Thankfully it was dazed and so when I opened the helmet it just dropped into the grass verge and didn’t fly into my face!

Writing short stories

Whilst in the car yesterday, listening to one of my favorite albums I started to write a story in my head based on the titles of the songs as they came up. Some of them were more difficult than others, but as a quick creative exercise I was quite happy with the results.

See if you can spot the album and band :)

"During my commute this morning I had traffic in a couple of places, but thankfully had music to keep me sane. It was a great album, made me feel new born to hear the songs again, absolute bliss! Not talking space dementia here, but hyper music! I just thought “oh, plug in, baby, and whack the volume up!” I felt sorry for anyone who I disturbed with the music, but for those songs I was a citizen erased! The problem with a loud stereo though is that after a couple of songs your ears feel like they have micro cuts in them! But I didn’t care I was glued to the music like a screenager is glued to a phone, I could feel the dark shines in my soul! It truly left me feeling good! Like we should embrace futurism, building the future together and ensuring that megalomania never takes hold!"

Monday, 12 June 2017

What is quintessentially English?

I got a request from my sister in law from a school on Sunday about whether I have anything that is quintessentially English​. She let slip that she had an English sister in law when they were talking about a current project for the children and she let slip that she had an English sister in law, and of course I was asked if I could help.

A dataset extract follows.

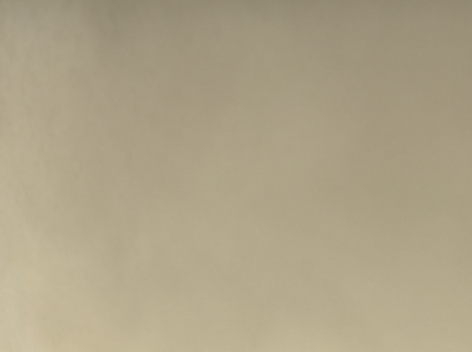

The only thing is what do I have that is quintessentially English? I wear 50s pinup fashion that is more American than English, drive a Swedish car and live in The Netherlands.

I do eat some English food, but is that really going to be seen as quintessential? Would a young child know that a particular brand of tea is English? Or a brand of pickle? Probably not…

I have a library full of books. But, again, that is not much use to a young child.

What I did have at my office is a flag bought for a world food fair that IT out on a few years ago. And a red phone box cookie tin that I got to treat the office with when I lastwent back to the UK.